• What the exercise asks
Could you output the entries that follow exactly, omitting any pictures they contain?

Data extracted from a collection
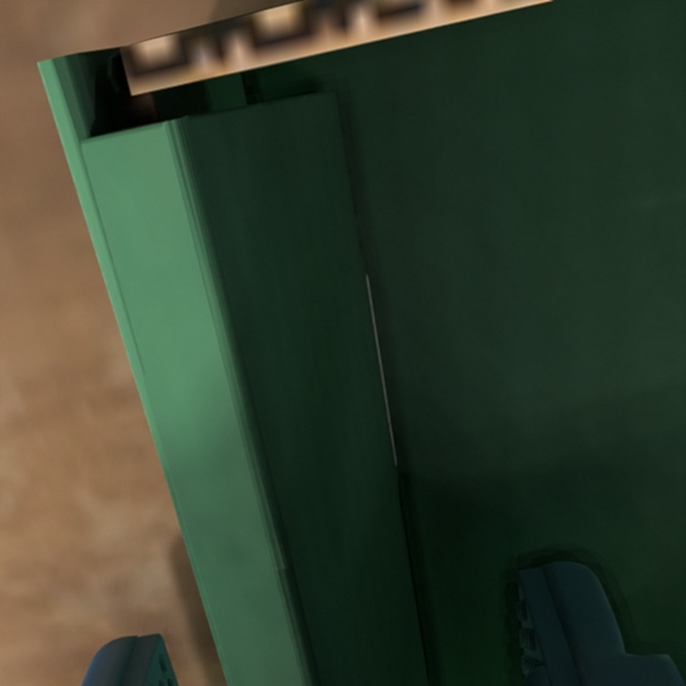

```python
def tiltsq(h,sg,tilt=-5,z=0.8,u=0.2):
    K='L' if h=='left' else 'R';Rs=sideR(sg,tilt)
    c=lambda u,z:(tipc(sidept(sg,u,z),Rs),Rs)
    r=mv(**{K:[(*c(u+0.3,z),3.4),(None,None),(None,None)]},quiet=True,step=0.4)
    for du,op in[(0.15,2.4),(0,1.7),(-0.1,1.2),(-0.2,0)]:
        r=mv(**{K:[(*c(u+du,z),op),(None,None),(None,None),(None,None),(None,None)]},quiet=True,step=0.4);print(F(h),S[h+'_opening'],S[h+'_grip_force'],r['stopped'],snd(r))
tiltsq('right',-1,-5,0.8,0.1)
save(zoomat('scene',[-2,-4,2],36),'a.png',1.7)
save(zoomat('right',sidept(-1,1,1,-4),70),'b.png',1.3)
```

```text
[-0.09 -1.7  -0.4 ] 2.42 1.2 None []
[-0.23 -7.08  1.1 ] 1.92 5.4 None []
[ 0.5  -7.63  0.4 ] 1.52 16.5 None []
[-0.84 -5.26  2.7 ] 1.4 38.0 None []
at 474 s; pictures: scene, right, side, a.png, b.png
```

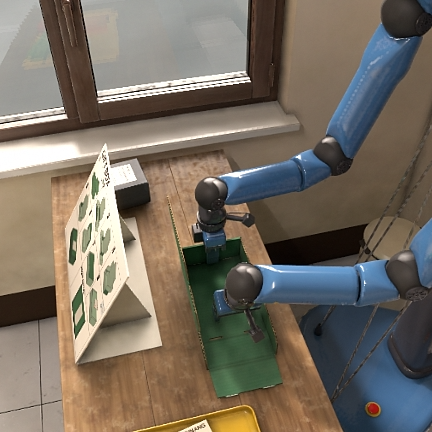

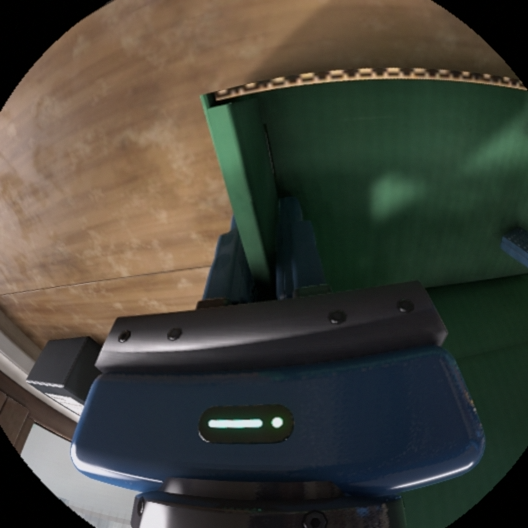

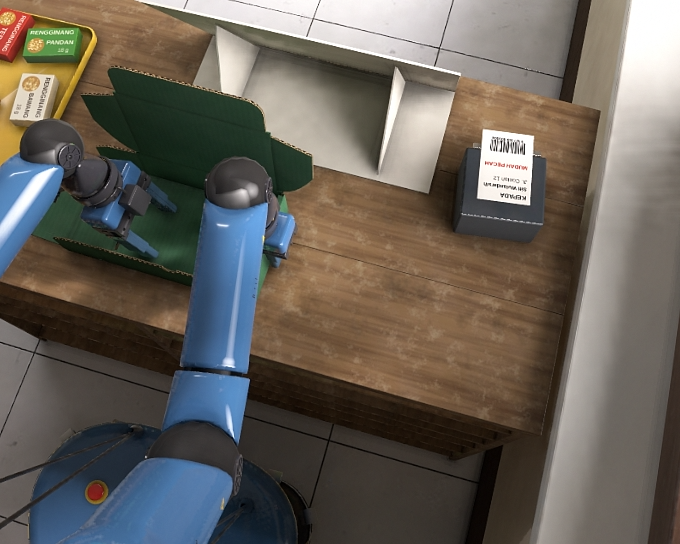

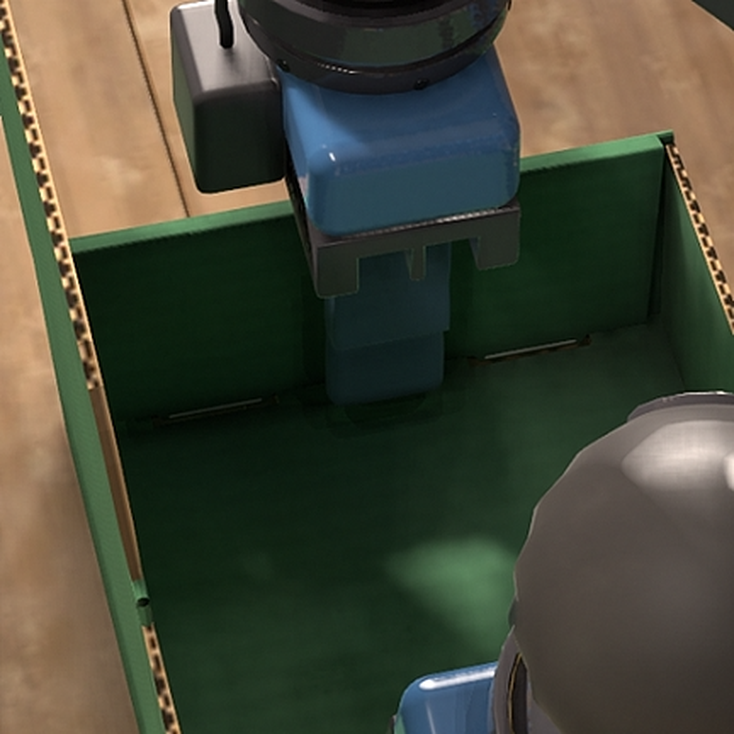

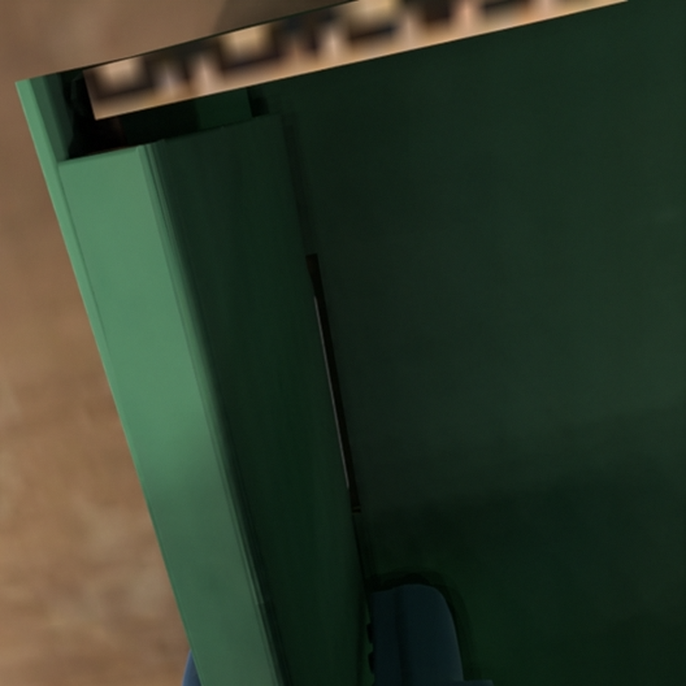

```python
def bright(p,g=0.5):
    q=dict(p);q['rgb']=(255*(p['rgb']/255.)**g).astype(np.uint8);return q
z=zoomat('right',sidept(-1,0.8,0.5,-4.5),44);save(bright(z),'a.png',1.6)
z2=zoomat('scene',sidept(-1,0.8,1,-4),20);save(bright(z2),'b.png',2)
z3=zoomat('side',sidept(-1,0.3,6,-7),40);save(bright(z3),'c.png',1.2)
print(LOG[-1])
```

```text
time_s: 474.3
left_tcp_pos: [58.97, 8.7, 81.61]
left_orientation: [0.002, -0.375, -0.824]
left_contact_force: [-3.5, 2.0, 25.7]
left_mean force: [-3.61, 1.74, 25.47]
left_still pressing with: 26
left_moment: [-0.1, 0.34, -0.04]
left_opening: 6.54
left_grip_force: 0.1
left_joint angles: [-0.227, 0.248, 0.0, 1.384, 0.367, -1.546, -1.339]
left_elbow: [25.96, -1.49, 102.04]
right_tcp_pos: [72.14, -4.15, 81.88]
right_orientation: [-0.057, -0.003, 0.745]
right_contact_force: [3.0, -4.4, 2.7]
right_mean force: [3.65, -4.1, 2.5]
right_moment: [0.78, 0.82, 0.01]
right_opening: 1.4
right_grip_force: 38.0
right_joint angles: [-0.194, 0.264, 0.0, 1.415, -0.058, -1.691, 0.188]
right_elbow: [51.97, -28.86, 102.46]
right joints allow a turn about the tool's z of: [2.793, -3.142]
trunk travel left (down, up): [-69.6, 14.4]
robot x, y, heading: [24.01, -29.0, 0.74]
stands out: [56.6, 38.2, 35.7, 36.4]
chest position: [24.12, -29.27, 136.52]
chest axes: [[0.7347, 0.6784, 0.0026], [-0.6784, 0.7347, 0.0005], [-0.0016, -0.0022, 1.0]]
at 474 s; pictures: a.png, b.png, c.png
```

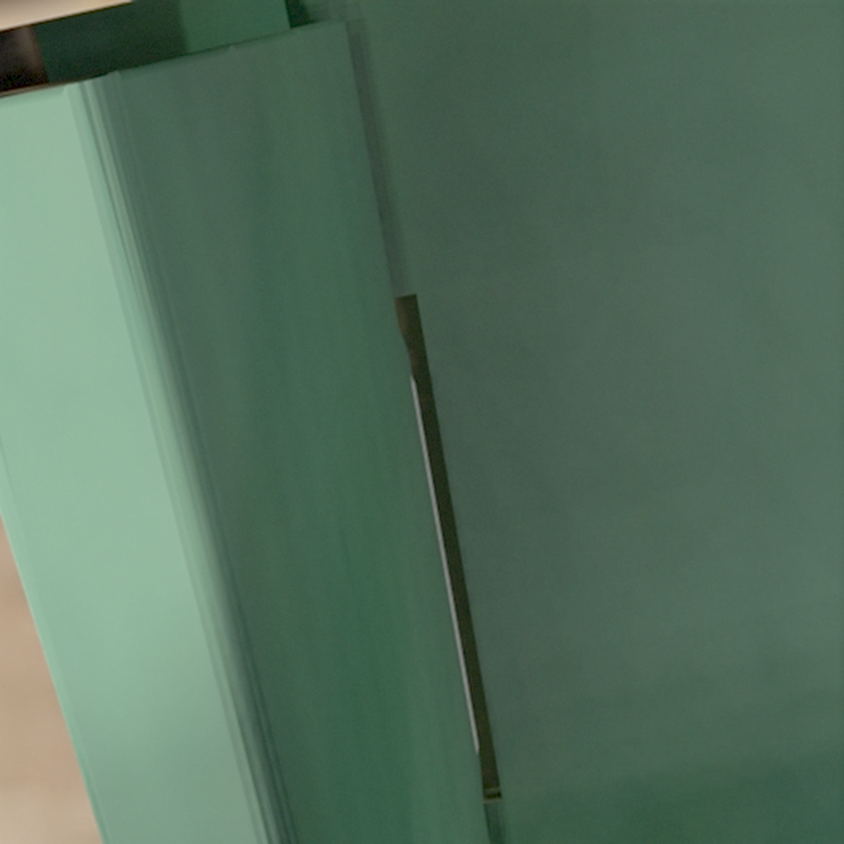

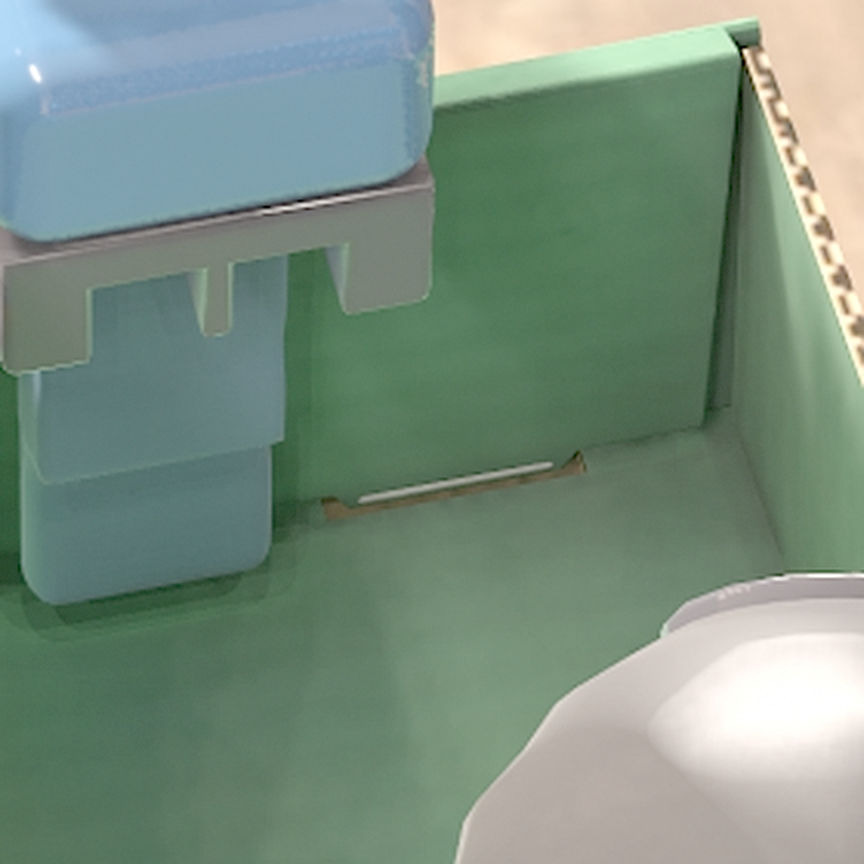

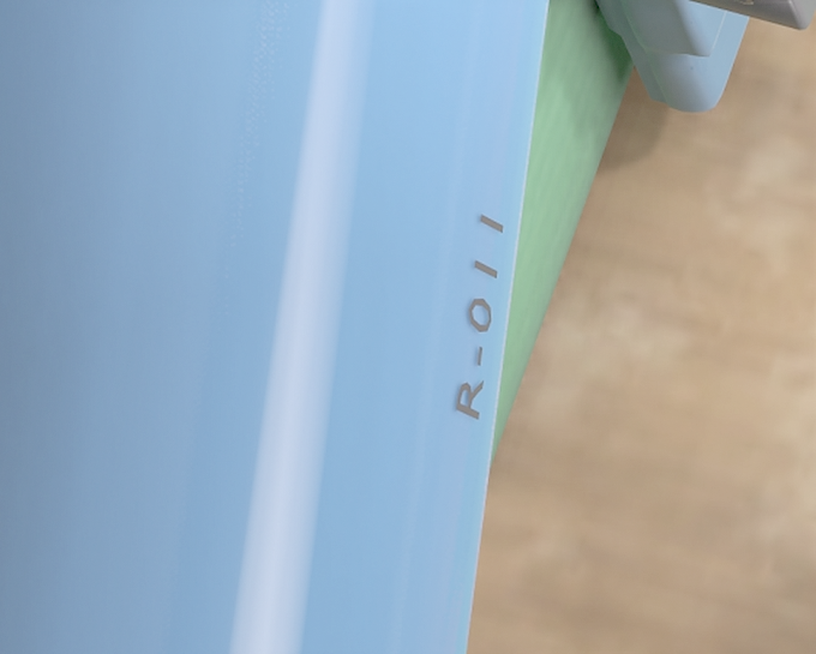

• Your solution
```python
def tiltsq(h,sg,tilt=-5,z=0.8,u=0.2):
    K='L' if h=='left' else 'R';Rs=sideR(sg,tilt)
    c=lambda u,z:(tipc(sidept(sg,u,z),Rs),Rs)
    r=mv(**{K:[(*c(u+0.3,z),3.4),(None,None),(None,None)]},quiet=True,step=0.4)
    for du,op in[(0.15,2.4),(0,1.7),(-0.1,1.2),(-0.2,0)]:
        r=mv(**{K:[(*c(u+du,z),op),(None,None),(None,None),(None,None),(None,None)]},quiet=True,step=0.4);print(F(h),S[h+'_opening'],S[h+'_grip_force'],r['stopped'],snd(r))
tiltsq('right',-1,-5,0.8,0.1)
save(zoomat('scene',[-2,-4,2],36),'a.png',1.7)
save(zoomat('right',sidept(-1,1,1,-4),70),'b.png',1.3)
```

```text
[-0.09 -1.7  -0.4 ] 2.42 1.2 None []
[-0.23 -7.08  1.1 ] 1.92 5.4 None []
[ 0.5  -7.63  0.4 ] 1.52 16.5 None []
[-0.84 -5.26  2.7 ] 1.4 38.0 None []
at 474 s; pictures: scene, right, side, a.png, b.png
```






```python
def bright(p,g=0.5):
    q=dict(p);q['rgb']=(255*(p['rgb']/255.)**g).astype(np.uint8);return q
z=zoomat('right',sidept(-1,0.8,0.5,-4.5),44);save(bright(z),'a.png',1.6)
z2=zoomat('scene',sidept(-1,0.8,1,-4),20);save(bright(z2),'b.png',2)
z3=zoomat('side',sidept(-1,0.3,6,-7),40);save(bright(z3),'c.png',1.2)
print(LOG[-1])
```

```text
time_s: 474.3
left_tcp_pos: [58.97, 8.7, 81.61]
left_orientation: [0.002, -0.375, -0.824]
left_contact_force: [-3.5, 2.0, 25.7]
left_mean force: [-3.61, 1.74, 25.47]
left_still pressing with: 26
left_moment: [-0.1, 0.34, -0.04]
left_opening: 6.54
left_grip_force: 0.1
left_joint angles: [-0.227, 0.248, 0.0, 1.384, 0.367, -1.546, -1.339]
left_elbow: [25.96, -1.49, 102.04]
right_tcp_pos: [72.14, -4.15, 81.88]
right_orientation: [-0.057, -0.003, 0.745]
right_contact_force: [3.0, -4.4, 2.7]
right_mean force: [3.65, -4.1, 2.5]
right_moment: [0.78, 0.82, 0.01]
right_opening: 1.4
right_grip_force: 38.0
right_joint angles: [-0.194, 0.264, 0.0, 1.415, -0.058, -1.691, 0.188]
right_elbow: [51.97, -28.86, 102.46]
right joints allow a turn about the tool's z of: [2.793, -3.142]
trunk travel left (down, up): [-69.6, 14.4]
robot x, y, heading: [24.01, -29.0, 0.74]
stands out: [56.6, 38.2, 35.7, 36.4]
chest position: [24.12, -29.27, 136.52]
chest axes: [[0.7347, 0.6784, 0.0026], [-0.6784, 0.7347, 0.0005], [-0.0016, -0.0022, 1.0]]
at 474 s; pictures: a.png, b.png, c.png
```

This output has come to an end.